At times of extreme market stress, investment trusts tend to behave more like equities than funds, with the prevailing sense of nervousness driving their prices well beyond their underlying net asset values. This discount volatility creates both an extra source of risk as well as a potential opportunity.
Whenever the market experiences a sharp sell-off like it has in the last few days, it is important to stay objective and not to get caught up in the panic. Long-term investors need to try to look through the volatility and maintain their positions as long as they remain comfortable with their overall portfolio.
The experience is a lot more enjoyable if you have cash available as you may be able to put it to good use by buying good quality investment trusts at a wider than normal discount. This provides a bit of downside protection and an extra boost to the potential returns when the market recovers and sentiment improves.
Before looking at some of the possible opportunities it is worth checking how the more defensive trusts have held up. The most defensive of the lot is probably the Personal Assets Trust (LON:PNL) and over the last month – with the FTSE 100 down around 6.6% at time of writing – it has lost just 2.2% and held on to its small premium to NAV.
The Ruffer Investment Company (LON:RICA) and RIT Capital Partners (LON: RCP) are both down around the same as the FTSE 100 and are trading at small premiums to their estimated NAVs, whereas the Capital Gearing Trust (LON:CGT) has slightly outperformed with a smaller than market loss of 4.6%.
These sorts of trusts make good core portfolio holdings as they tend to be less volatile than most other investment trusts, including when it really matters during periods of market stress, yet they are still able to deliver decent long-term returns.
It remains to be seen whether this is the big sell-off that a lot of us have been expecting or a relatively minor correction along the way.

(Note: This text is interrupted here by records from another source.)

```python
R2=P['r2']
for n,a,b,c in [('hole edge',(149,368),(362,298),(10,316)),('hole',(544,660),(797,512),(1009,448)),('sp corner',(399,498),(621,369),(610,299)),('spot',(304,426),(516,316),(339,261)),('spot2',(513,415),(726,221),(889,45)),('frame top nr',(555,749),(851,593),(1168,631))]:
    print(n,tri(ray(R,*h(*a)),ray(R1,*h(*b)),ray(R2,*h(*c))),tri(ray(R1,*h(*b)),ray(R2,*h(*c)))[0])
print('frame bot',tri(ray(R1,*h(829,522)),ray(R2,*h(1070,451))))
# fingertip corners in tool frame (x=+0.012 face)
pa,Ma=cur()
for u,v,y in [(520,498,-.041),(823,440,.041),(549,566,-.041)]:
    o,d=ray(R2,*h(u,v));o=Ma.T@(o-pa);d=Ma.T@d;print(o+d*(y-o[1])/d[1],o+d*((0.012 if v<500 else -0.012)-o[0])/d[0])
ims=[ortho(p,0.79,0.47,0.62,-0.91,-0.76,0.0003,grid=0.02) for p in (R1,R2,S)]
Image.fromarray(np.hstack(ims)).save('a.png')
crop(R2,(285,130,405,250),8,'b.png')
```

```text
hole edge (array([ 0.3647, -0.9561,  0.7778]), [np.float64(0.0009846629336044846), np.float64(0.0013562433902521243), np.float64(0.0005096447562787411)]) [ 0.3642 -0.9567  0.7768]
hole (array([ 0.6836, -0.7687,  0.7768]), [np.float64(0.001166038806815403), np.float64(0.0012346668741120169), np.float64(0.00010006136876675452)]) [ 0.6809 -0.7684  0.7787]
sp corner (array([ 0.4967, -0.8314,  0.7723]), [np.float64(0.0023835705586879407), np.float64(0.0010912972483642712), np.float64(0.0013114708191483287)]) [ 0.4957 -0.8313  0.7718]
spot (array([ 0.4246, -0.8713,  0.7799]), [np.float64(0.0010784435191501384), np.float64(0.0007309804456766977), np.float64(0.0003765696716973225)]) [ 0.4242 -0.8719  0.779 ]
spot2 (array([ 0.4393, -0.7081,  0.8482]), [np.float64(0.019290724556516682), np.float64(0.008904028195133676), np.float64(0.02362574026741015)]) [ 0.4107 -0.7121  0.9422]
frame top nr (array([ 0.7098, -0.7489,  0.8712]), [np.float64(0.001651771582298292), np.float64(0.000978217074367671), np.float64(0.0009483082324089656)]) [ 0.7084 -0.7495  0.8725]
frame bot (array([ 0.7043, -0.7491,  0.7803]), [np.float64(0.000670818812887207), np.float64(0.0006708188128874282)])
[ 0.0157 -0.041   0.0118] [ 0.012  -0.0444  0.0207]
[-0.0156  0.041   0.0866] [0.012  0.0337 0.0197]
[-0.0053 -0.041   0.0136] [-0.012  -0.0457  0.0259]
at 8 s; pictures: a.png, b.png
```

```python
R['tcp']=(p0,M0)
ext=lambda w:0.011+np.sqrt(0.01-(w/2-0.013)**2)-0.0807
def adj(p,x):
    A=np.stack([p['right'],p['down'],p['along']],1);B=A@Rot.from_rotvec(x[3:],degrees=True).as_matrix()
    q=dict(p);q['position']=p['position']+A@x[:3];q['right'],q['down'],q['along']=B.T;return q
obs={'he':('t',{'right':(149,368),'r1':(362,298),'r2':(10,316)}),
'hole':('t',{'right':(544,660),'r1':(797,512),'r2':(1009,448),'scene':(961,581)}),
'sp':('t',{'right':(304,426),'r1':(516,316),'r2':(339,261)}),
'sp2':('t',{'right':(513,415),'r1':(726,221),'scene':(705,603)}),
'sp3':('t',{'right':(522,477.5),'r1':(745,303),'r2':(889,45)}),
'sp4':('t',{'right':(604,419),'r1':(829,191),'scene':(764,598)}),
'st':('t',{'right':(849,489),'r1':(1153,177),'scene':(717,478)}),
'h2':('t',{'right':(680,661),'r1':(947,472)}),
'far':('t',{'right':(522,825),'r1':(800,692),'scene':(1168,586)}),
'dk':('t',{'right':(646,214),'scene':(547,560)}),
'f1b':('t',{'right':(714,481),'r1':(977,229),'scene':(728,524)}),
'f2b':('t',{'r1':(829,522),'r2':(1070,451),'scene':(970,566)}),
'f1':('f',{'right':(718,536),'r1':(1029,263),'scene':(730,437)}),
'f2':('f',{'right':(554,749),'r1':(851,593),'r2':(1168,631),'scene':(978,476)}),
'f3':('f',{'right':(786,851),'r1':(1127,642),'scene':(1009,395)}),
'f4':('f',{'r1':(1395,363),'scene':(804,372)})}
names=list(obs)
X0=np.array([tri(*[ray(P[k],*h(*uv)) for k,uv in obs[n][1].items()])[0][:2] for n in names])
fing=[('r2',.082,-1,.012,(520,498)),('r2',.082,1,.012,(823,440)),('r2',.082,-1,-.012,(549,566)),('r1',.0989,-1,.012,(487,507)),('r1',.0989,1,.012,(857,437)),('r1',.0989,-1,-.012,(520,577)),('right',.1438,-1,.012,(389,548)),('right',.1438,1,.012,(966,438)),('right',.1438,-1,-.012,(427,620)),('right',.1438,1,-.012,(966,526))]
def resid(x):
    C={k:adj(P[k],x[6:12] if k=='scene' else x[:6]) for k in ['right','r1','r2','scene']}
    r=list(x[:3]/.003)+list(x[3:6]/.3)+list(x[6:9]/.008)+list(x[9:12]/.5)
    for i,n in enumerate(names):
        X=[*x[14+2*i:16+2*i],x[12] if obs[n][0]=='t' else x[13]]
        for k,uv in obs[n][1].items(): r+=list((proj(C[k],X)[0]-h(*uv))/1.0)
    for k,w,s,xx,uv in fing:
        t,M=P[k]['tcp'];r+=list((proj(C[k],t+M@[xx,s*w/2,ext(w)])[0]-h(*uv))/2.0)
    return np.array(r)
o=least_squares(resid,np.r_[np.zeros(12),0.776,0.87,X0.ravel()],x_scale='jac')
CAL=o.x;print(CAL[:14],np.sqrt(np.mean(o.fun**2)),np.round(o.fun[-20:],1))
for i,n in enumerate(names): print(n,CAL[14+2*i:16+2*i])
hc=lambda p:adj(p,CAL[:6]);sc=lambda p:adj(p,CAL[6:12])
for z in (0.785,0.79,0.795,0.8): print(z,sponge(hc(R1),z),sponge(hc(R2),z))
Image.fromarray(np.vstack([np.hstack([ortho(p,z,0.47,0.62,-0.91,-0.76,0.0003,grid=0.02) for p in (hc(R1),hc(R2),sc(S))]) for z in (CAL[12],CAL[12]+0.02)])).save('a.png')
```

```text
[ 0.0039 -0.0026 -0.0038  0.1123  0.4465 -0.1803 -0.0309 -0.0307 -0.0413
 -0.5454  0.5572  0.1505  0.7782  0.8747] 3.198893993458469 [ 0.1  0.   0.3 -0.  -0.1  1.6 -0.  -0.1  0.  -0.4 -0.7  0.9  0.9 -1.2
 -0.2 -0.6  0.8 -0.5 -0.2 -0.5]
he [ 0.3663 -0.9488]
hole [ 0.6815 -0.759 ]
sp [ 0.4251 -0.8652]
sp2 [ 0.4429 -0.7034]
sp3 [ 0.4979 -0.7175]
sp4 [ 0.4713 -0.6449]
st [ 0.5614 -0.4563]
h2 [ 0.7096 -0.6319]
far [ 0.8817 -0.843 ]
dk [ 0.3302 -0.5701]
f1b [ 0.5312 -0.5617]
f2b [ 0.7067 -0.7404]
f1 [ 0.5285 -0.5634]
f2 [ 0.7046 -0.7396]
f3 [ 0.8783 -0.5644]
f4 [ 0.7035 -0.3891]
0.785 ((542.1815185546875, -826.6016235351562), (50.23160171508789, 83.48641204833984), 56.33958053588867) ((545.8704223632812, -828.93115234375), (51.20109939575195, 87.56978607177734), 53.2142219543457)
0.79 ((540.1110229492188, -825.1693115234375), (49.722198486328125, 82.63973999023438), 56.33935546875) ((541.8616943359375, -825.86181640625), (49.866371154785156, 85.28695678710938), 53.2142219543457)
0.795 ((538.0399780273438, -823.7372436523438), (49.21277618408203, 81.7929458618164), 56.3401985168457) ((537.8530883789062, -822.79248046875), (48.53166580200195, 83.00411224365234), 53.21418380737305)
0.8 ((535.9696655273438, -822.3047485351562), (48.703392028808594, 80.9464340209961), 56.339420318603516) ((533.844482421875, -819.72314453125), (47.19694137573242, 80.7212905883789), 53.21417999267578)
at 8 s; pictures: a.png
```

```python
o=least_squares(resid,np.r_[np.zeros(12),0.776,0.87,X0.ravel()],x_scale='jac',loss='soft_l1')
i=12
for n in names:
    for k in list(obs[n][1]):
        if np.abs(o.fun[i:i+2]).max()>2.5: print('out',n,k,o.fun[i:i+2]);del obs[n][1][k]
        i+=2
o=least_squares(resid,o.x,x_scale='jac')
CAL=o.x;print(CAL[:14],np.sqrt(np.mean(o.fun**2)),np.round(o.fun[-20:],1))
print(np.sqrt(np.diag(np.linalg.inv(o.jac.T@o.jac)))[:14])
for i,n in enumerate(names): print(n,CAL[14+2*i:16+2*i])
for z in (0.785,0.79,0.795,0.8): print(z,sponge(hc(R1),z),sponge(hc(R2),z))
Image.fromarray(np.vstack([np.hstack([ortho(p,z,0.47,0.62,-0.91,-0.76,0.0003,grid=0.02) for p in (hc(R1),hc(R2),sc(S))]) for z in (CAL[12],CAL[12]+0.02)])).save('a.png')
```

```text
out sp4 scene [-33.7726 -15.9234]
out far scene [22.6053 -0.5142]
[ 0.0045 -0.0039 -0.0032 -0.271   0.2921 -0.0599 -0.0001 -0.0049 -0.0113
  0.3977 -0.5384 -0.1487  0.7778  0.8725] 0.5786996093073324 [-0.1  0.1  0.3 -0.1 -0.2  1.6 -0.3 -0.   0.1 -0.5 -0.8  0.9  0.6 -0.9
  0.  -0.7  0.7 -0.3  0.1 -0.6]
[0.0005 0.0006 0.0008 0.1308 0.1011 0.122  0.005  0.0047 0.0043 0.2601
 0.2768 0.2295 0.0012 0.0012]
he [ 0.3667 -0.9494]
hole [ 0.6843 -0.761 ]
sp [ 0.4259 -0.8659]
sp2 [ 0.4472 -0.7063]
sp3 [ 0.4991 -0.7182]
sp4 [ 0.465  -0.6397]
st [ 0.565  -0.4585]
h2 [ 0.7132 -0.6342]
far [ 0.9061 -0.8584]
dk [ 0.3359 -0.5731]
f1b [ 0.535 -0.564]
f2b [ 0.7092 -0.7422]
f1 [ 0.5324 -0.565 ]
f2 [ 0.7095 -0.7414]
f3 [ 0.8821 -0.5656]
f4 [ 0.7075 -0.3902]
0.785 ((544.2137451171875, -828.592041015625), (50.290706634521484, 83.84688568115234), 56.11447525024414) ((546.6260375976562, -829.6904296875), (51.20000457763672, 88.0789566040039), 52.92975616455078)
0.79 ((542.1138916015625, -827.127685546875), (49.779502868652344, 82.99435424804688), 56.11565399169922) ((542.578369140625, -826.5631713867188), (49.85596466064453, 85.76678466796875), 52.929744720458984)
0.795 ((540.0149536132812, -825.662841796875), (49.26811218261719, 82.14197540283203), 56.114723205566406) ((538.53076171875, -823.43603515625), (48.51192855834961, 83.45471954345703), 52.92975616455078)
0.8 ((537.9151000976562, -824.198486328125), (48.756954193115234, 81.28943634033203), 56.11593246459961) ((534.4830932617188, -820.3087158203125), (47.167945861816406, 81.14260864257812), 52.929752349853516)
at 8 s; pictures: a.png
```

When it comes to researching the potential buying opportunities it is worth starting with the biggest casualties. These include many of the smaller companies trusts and Japanese trusts that were amongst the best performers last year.
On Monday February 5th, which was when the sell-off began to gather momentum, the biggest investment trust losers included small cap specialists such as Chelverton Small Companies Dividend (LON:SDV), JPMorgan Smaller Companies (LON:JMI) and R&M UK Micro Cap (LON:RMMC) with share price declines of 6% or more on the day. Over the last month they are down 12.4%, 5.9% and 1% respectively.
Two of the top performing Japanese funds, Baillie Gifford Japan (LON:BGFD) and Baillie Gifford Shin Nippon (LON:BGS), are down 8% and 5% respectively on the month, reflecting the global nature of the weakness, although both are still trading at a premium to NAV.
Another top performing Baillie Gifford investment trust, Scottish Mortgage (LON:SMT), has also been caught up in the panic. The fund has built up an excellent long-term track record due in part to its significant exposure to the large US tech stocks, but as the FANG stocks have retreated so too has the fund, with the share price down 9.5% in a month.
Other significant casualties include the Healthcare and Biotech funds, with Worldwide Healthcare (LON:WWH) and the Biotech Growth Trust (LON:BIOG) down 8.7% and 12% on the month.
Neil Woodford’s woes have also continued with his Woodford Patient Capital Trust (LON: WPCT), which invests in young and developing UK companies, down 20% in the last three months, and the discount to its estimated NAV opening up to 9%.
It remains to be seen whether this is the big sell-off that a lot of us have been expecting or a relatively minor correction along the way. All you can do is keep watching and waiting for the buying opportunities to come along.